Tuesday, September 20, 2011

All Aboard the Job Train

Now that preschool has started, one of the nicest moments of my day is pick-up time. Over the last two weeks, Kiddo and I have settled into a sweet routine. I always bring a graham cracker with me, which is sort of a treat at our house, and we take our time walking home. Today, we noticed a toadstool growing in the shade and I was asked what a carbohydrate was. (It's "food that makes a sugar in your body", if you want the simple answer.) We generally hold off on playdates until our no-preschool days of the week, because it's been my longtime experience that many preschoolers are often tired from the work of playing with friends and need a little downtime.

We also have a helpful prop at home that I've created called a Job Train. I made this before, working as a nanny, when I had a child in care who went to preschool and was dropped off afterward. The Job Train is a paper engine and set of cars that live on the refrigerator via some adhesive magnets I stuck on the back. These cards help a child work through their after-school tasks with less adult instruction, because once a photo of the child is glued onto the engine, it is indeed the child who 'drives' the Job Train. Kiddo puts it together one or two cars at a time. Each car has a different task or two, both illustrated and printed in simple text on the car itself. "Boots" shows one card, which prompts him to 'make his shoes nice' (as he likes to say it); "Coat/Tote" indicate that these items need to be hung up; "Potty/Wash Hands", "Lunchbox/Snack (because kids big and small are often hungry after school),  and "Quiet Play Time" are the other cars on our train. When all of the train has been built--which means that these tasks are complete--then Kiddo's welcome to do with his time as he pleases. He may do most of these tasks in an open order which allows Kiddo some say-so in how he gets them done. Overall, though, this prop potentially eliminates the need for me to direct him through these responsibilities.

Sometimes, too, I get a moan or complaint. I simply remind him that he can go lie down if he's too tired to do the jobs, and then do them when he's ready.  If it's not tiredness but more obstinacy, I offer a pillow for him to sit on until he's ready to take care of his belongings and himself. These tasks are not beyond his abilities, and these are good habits for him to develop, because I do not relish living out the next 18 years doing every little thing for my son. It wouldn't be good for either of us. Neither am I expecting him to do all of this solo; today he was obviously tired and stated "I don't know what to do", wanting help. I gave gentle direction and the little cars were put together one by one.
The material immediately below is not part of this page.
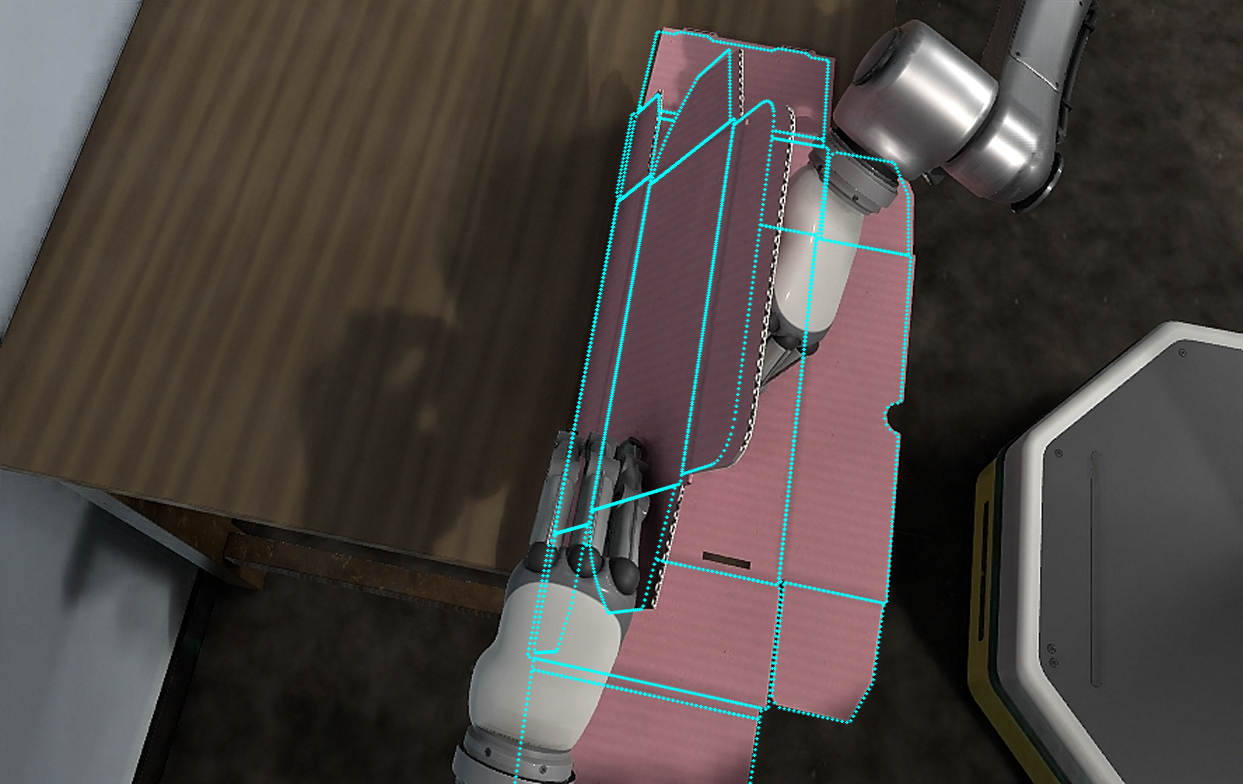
I'm a big believer in downtime after preschool; by late afternoon, our kids are often maxed out. Because of this, I try to do most of the toy cleanup earlier, before I start dinner, when we're all better able to make this activity more pleasant. I try to have the shopping done before pick-up, or to schedule it after he's had a chunk of time to play independently. Again, it's my appreciation of the amount of work being in the intense social settings of preschool and primary grades that leads me to take this approach of "less is more".
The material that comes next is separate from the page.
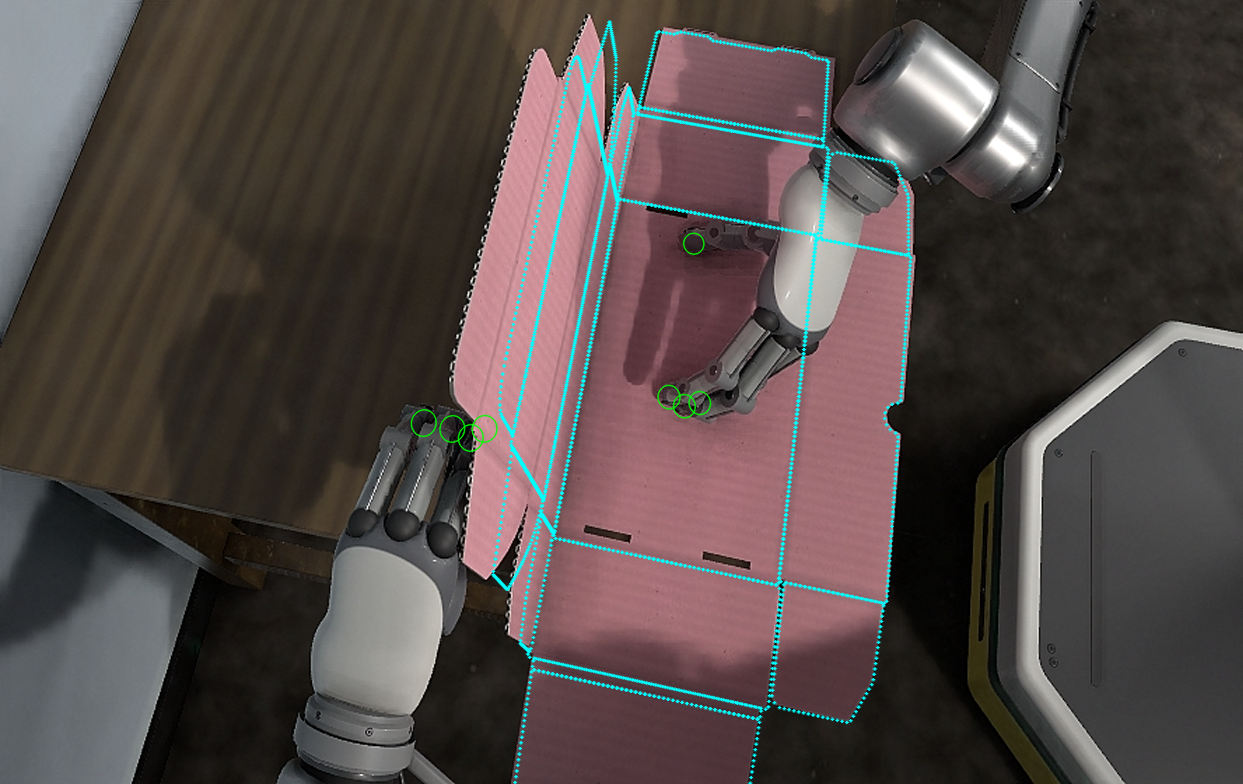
So, our autumn has a rhythm of its own, at least on school days. On other days, I'm sensitive to Kiddo's need for routine and look for ways to support this. Heading out for an adventure around the same time as we leave for school can help; this time too, as I'd mentioned before, is perfect for playdates. We try to keep the same mealtimes as preschool, too, which really helps. While I do not feel a sense of total obligation to his preschool schedule, I understand that weekends can be harder when he's got less structure or feels 'thrown off' his routines, so these rhythms are optimally the backbone to our days together. So graham crackers, walks home through crunchy, turning leaves and our little Job Train all become little bits of the glue that holds our little guy's world together, one day at at time.